What’s going on here?

The Scottish Government has announced that all train services in Scotland will be nationally owned by Friday 1 April 2022, with the incumbent company Abellio being forced to step down.

What does this mean?

The plan to nationalise Scottish railways was first announced back in March 2021 after persistent complaints from users over poor services. Private company Abellio has overseen Scottish railway services since 2015 and was responsible for managing 2,000 train services a day across the country. The Scottish Government has decided to take back control and re-nationalise the Scottish railway system. Nationalisation is essentially when a government takes over the assets and operation of a private company.

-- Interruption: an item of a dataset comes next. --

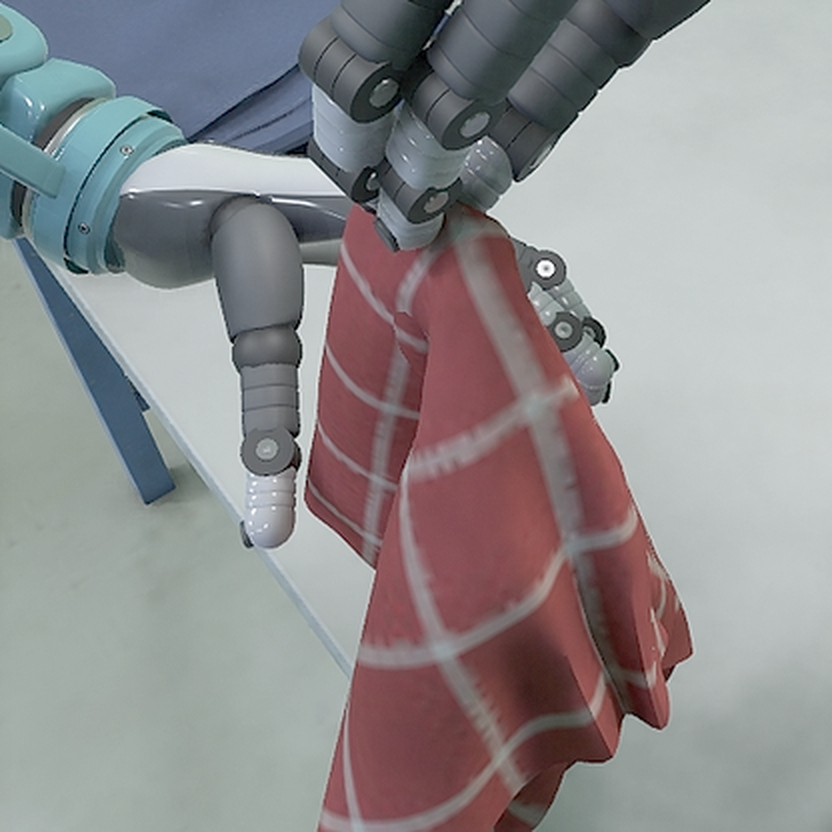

Scottish trains were in fact temporarily nationalised to help the rail network operate during the pandemic with the Scottish Government offering £173.1m to provide transport links for key workers. This time, the Scottish Government is taking over the railway systems for the foreseeable future. Whilst the pandemic undeniably had a negative financial impact across the country, Dutch owned Abellio’s problems pre-date Covid-19. Abellio reported losses of £64.5 million in the 12 months prior to March 2020. During the first year of the pandemic rail usage in Scotland fell to just 8% of the pre-pandemic level leaving the company in greater financial difficulty. The Government decided not to renew Abellio’s contract past 2022, stating that “the current franchising system is not fit for purpose”.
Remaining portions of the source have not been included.